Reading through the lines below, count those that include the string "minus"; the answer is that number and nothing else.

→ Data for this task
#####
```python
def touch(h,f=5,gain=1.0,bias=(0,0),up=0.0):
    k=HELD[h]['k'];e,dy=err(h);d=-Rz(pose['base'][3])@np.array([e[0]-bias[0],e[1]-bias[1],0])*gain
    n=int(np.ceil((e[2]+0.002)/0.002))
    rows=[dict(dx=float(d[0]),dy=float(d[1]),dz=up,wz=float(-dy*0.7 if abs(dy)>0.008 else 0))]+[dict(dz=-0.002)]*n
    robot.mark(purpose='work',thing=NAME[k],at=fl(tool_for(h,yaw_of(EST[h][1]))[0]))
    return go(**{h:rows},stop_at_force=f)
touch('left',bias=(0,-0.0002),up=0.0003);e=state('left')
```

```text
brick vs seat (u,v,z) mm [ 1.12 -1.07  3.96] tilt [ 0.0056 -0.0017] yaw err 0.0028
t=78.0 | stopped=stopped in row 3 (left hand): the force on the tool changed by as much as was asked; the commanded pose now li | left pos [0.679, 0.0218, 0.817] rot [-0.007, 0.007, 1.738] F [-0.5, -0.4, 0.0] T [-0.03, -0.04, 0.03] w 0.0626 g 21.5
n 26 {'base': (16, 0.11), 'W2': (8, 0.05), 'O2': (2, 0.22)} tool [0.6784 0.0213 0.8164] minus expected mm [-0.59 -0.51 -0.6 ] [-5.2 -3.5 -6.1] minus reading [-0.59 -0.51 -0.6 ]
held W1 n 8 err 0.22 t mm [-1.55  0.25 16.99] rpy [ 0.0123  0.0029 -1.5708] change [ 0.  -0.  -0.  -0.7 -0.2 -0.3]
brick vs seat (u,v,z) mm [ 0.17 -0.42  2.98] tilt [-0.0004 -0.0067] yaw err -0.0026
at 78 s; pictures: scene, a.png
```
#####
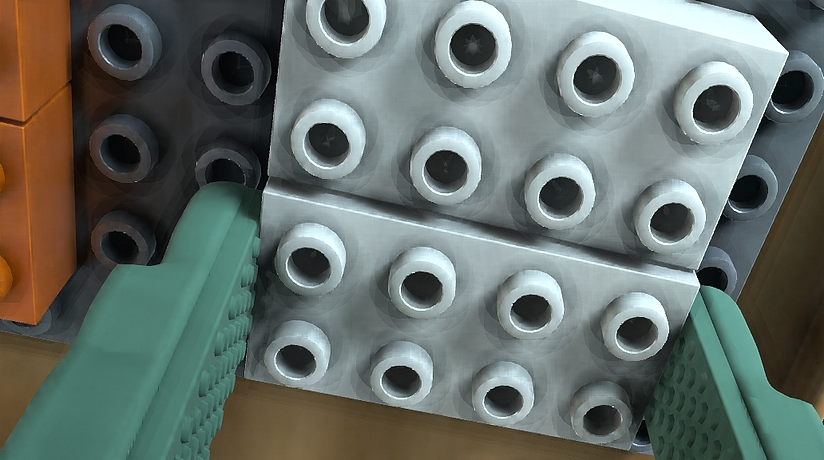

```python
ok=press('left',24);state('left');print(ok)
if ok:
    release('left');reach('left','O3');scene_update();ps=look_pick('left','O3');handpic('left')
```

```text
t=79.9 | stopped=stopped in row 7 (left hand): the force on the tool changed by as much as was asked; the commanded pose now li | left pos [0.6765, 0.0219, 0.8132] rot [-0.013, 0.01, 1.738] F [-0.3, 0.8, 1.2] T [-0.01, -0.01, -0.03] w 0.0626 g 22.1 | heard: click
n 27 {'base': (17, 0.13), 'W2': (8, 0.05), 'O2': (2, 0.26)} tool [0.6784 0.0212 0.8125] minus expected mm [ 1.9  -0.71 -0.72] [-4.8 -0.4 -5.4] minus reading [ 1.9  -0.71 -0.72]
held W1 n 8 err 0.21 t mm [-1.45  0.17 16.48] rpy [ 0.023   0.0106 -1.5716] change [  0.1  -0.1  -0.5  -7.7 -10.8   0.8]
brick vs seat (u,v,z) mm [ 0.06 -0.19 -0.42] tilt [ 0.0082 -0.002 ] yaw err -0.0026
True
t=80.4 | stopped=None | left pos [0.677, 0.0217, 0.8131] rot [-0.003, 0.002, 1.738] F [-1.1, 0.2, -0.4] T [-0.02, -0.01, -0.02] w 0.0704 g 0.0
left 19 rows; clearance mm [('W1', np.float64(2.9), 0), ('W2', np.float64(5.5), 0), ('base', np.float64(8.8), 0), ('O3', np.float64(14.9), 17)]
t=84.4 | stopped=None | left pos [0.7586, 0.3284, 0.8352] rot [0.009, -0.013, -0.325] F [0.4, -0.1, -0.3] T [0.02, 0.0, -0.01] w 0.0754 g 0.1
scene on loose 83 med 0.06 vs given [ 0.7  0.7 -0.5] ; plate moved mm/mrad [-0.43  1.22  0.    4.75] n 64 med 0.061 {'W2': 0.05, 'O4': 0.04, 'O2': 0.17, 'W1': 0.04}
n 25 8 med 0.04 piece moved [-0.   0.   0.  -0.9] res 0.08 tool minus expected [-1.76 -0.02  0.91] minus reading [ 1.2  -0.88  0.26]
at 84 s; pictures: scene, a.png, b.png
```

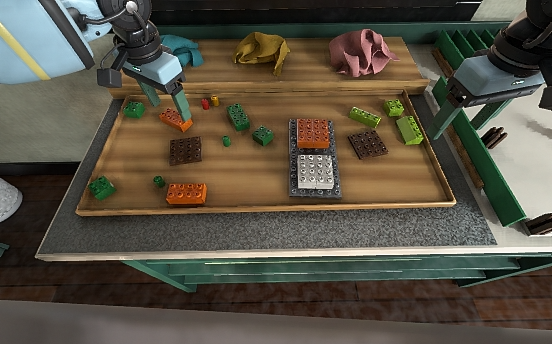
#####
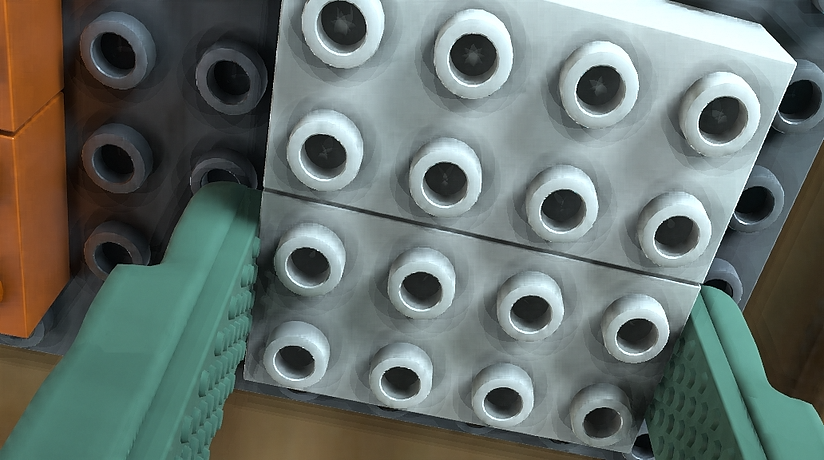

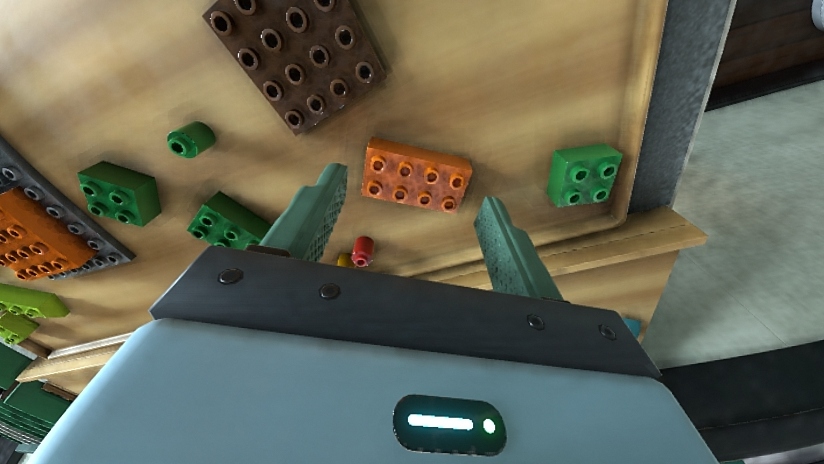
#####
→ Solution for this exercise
3